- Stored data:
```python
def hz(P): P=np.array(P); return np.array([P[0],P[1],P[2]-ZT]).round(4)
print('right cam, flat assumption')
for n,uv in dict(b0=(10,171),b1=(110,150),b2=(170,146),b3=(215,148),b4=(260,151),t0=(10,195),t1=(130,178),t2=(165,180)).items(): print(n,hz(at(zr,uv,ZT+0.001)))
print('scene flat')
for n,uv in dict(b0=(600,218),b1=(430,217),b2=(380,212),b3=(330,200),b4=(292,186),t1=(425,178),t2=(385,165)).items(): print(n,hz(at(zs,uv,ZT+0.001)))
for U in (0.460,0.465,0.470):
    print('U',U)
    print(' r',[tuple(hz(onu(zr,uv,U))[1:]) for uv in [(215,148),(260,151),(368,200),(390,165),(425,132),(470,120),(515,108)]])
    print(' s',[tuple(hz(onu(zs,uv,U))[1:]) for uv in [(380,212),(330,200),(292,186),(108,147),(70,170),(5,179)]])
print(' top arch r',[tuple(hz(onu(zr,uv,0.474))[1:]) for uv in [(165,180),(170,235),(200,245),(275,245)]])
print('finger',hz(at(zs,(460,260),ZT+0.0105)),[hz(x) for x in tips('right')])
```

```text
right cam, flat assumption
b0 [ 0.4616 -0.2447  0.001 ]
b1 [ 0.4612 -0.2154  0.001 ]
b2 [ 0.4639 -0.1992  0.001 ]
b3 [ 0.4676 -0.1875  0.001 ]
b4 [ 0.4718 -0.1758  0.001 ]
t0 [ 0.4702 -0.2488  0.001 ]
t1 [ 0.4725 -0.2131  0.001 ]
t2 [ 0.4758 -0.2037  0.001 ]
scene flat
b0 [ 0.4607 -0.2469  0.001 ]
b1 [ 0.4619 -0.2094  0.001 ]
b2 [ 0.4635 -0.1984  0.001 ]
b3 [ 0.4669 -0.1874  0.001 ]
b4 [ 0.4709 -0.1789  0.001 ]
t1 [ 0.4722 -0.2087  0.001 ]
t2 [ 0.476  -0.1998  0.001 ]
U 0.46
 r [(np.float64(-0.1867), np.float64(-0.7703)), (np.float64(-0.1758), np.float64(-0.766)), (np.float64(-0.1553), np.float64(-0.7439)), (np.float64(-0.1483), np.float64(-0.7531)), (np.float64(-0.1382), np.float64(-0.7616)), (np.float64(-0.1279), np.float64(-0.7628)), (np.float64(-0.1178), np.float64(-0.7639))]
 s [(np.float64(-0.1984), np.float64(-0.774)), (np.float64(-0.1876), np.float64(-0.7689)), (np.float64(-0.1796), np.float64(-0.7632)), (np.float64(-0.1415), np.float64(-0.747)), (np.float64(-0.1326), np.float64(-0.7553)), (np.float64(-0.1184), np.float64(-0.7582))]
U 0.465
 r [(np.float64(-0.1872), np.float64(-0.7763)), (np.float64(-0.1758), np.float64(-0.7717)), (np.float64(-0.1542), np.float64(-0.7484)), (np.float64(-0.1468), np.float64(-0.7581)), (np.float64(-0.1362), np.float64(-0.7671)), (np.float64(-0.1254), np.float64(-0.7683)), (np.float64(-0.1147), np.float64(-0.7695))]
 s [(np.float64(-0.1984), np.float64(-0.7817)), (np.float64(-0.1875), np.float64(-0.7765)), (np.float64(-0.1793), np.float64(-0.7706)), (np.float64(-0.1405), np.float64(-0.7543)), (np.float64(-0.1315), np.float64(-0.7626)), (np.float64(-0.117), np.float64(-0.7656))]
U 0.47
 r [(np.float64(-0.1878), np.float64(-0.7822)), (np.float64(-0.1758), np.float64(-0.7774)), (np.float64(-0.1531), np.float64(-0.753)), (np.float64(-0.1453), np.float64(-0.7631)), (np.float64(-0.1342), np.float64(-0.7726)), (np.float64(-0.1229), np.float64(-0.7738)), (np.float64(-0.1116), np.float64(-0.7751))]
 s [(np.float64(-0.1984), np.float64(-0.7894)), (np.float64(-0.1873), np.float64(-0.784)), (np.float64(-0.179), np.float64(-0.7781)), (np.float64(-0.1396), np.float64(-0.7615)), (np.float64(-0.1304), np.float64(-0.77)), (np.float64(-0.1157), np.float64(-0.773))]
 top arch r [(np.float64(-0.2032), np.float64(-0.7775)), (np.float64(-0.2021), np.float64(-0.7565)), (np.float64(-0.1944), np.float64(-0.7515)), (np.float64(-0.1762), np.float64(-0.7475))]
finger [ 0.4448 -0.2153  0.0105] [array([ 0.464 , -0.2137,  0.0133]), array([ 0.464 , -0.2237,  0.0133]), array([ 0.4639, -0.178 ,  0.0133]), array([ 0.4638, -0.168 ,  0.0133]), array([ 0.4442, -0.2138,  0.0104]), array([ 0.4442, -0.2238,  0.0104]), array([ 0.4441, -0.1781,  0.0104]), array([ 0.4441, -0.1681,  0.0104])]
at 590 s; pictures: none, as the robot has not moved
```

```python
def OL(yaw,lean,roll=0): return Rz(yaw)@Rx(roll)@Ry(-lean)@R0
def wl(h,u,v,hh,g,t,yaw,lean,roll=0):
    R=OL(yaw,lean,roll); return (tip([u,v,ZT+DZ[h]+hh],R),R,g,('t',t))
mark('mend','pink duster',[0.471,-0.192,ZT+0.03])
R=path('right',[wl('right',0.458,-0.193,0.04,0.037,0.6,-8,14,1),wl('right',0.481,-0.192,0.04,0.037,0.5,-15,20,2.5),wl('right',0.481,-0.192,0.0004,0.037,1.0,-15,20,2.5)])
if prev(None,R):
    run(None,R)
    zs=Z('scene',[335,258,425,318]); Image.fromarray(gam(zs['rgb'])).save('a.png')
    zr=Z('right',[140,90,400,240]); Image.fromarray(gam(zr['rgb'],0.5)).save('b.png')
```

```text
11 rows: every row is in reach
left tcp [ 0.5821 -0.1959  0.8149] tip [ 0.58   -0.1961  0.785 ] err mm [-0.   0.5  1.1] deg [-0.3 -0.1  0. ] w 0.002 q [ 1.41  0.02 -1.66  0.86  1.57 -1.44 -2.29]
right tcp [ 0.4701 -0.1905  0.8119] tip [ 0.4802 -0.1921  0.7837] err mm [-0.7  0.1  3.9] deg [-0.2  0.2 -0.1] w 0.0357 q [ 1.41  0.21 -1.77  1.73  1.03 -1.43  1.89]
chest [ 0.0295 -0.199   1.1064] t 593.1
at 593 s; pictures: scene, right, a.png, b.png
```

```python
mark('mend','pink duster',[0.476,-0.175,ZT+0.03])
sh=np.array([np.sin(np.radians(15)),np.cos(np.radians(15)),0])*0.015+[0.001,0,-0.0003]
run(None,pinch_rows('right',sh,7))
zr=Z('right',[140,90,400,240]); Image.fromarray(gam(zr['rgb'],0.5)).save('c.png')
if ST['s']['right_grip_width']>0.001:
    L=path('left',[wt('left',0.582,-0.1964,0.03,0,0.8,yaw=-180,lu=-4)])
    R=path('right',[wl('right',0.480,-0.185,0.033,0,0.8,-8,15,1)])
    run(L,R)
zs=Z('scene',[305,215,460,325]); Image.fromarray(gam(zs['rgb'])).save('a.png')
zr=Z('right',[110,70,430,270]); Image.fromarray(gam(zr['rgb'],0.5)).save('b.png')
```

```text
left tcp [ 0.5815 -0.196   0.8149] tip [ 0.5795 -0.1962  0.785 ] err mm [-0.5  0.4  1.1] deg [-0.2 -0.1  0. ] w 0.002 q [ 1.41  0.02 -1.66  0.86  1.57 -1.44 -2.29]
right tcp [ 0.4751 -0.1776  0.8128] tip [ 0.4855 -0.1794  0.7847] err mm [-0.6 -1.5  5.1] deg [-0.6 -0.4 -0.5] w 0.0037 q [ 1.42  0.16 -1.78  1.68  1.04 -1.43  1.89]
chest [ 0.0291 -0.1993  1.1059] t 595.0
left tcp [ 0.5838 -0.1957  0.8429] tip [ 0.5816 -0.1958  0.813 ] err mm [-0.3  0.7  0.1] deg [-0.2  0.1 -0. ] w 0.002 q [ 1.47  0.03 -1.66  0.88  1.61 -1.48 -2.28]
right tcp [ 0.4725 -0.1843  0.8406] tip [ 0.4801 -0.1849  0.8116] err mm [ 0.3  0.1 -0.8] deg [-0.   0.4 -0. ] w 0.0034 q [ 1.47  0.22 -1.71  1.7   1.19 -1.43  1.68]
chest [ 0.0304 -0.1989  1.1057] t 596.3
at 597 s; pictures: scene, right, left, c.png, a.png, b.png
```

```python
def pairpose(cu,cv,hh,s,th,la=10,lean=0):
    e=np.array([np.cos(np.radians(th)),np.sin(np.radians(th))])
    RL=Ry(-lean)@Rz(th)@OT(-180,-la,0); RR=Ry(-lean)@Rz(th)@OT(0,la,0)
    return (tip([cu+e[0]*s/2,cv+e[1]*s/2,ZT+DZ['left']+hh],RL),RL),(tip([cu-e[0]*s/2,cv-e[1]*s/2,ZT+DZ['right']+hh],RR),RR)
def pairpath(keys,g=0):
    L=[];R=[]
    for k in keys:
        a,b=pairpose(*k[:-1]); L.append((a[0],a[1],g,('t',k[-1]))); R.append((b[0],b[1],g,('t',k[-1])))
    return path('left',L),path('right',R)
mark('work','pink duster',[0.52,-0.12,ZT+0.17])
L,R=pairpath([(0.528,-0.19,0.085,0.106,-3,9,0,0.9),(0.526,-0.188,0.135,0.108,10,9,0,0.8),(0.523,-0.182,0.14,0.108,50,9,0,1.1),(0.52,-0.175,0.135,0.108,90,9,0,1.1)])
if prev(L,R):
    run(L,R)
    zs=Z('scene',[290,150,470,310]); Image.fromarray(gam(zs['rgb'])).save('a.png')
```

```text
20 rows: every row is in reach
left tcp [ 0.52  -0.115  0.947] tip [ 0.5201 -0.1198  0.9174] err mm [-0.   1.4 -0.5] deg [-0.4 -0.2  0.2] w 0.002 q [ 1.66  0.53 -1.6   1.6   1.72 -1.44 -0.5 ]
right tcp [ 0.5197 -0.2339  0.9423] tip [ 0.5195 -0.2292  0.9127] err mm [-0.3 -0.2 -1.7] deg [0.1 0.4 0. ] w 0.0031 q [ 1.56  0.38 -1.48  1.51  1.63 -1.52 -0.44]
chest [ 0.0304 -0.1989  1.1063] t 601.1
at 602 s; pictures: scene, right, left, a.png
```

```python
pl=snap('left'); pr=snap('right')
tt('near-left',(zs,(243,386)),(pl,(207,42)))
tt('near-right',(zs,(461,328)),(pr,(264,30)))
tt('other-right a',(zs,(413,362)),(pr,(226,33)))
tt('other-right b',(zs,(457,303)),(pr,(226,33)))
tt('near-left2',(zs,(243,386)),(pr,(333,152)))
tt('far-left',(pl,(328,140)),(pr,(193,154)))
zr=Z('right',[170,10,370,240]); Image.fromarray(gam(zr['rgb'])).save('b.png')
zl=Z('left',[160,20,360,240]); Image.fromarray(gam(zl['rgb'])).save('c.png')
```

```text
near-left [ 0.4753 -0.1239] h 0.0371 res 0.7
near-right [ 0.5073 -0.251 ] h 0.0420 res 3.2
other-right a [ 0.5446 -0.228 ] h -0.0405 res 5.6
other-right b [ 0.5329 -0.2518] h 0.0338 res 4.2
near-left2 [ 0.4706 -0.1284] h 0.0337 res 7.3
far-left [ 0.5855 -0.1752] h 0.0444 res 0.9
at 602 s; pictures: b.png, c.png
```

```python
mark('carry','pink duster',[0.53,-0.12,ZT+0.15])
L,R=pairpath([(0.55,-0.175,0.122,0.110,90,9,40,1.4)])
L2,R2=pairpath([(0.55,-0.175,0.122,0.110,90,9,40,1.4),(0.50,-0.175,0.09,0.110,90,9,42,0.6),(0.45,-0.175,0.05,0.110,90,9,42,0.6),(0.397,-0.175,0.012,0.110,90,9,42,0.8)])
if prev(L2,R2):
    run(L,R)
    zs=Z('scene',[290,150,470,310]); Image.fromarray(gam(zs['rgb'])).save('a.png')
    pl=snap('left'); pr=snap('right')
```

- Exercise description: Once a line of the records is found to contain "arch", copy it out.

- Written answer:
print(' top arch r',[tuple(hz(onu(zr,uv,0.474))[1:]) for uv in [(165,180),(170,235),(200,245),(275,245)]])
 top arch r [(np.float64(-0.2032), np.float64(-0.7775)), (np.float64(-0.2021), np.float64(-0.7565)), (np.float64(-0.1944), np.float64(-0.7515)), (np.float64(-0.1762), np.float64(-0.7475))]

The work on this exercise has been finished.